L’heure est grave. Le moment est venu pour que toutes les institutions nationales s’expliquent devant la Nation. Plus particulièrement le Président de la République en sa qualité de garant de la Nation.

L’inquiétude grandit chaque jour. Les nouvelles ne sont pas du tout rassurantes dans l’Est, particulièrement au Kivu où les combats ont repris de plus belle. L’intégrité territoriale est actuellement menacée et l’on enregistre des nouvelles inquiétantes et révoltantes: La partition du pays serait en train de se mettre en place avec le concours des forces occultes. Et toujours cette question lancinante. Pourquoi cette guerre perdure? Les FARDC sont-elles réellement incapables d’assurer L’intégrité territoriale et neutraliser toutes les forces négatives ? Si les FARDC n’arrivent pas à assurer leur mission de protéger les personnes et leurs biens, en même temps de sauvegarder l’intégrité territoriale, qui d’autre le ferait ? A quoi ont servi alors toutes ces réformes, ces sommes importantes débloquées pour une logistique adéquate?
L’heure est grave. Le moment est venu pour que toutes les institutions nationales s’expliquent devant la Nation. Plus particulièrement le président de la République en sa qualité de garant de la Nation, le gouvernement; le chef d’Etat major général des FARDC, les responsables des renseignements militaires et civils, la Monuc. La sécurité de personnes, de leurs biens, l’intégrité territoriale d’un Etat, d’une Nation ne se marchandent pas.
Sécurité au plan militaire, mais aussi sécurité sociale. Sur ce dernier front, la situation est également chaotique. Pas de rentrée scolaire, grève dans le secteur de la Santé, grogne dans les entreprises privées. Pas une lueur de solution à l’horizon. La première session du cadre permanent pour le Dialogue social n’était qu’un feu de paille. D’ailleurs, le contraire aurait surpris. Cette structure n’est nullement une “ boîte à solutions miracles ” pour autant qu’elle n’en a ni le pouvoir ni les moyens, son rôle étant purement consultatif.

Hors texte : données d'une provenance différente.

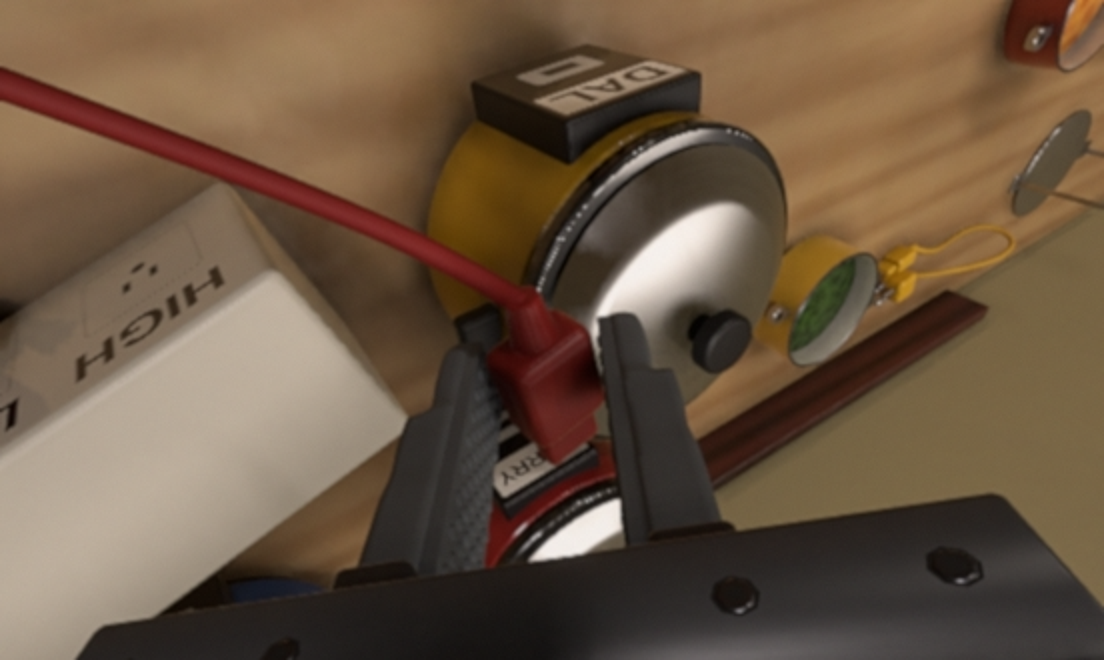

Mais comment expliquer que le gouvernement ne soit pas capable de se prononcer clairement ? Pas de réunion de “ cabinet de crise ” pour rassurer les populations. En lieu et place, l’on se contente des actes déplacés qui ne soulignent que l’irresponsabilité du gouvernement devant des situations aussi gravissimes et aux conséquences imprévisibles. Pourquoi s’adonner à des actions hvper-médiatiques avec la distribution des cahiers dans des écoles ciblées alors que le secteur de l’enseignement primaire et secondaire est en grève?
Non ! il est de ces manifestations que l’on ne peut jamais se le permettre devant des cas interpellateurs qu’est la grève des médecins et des enseignants. En pareilles circonstances, il revient au gouvernement de privilégier le dialogue constructif pour aboutir rapidement, comme on l’a fait avec les politiques, à une solution durable que de mépriser les agents principaux: enseignants et parents, par des actions individuelles sans impact positif sur la paix sociale et la qualité de l’enseignement. Cette approche indigeste de saupoudrage, force est de le souligner, dégage manifestement l’incapacité ou l’insouciance du gouvernement à trouver des solutions rapides, mais satisfaisantes dans tous les domaines de la vie sociale.
Insécurité le long des frontières. Insécurité sociale. Insécurité alimentaire. C’est le moment où jamais d’assurer la sécurité intégrale au sens large du terme, au peuple congolais. C’est le moment de justifier tout ce “ bonus ” des finances publiques dans l’exécution du budget de l’Etat que l’on a brandis pour s’attaquer à ces problèmes d’une extrême importance. Il y va désormais de la stabilité du pays et de ses institutions nationales.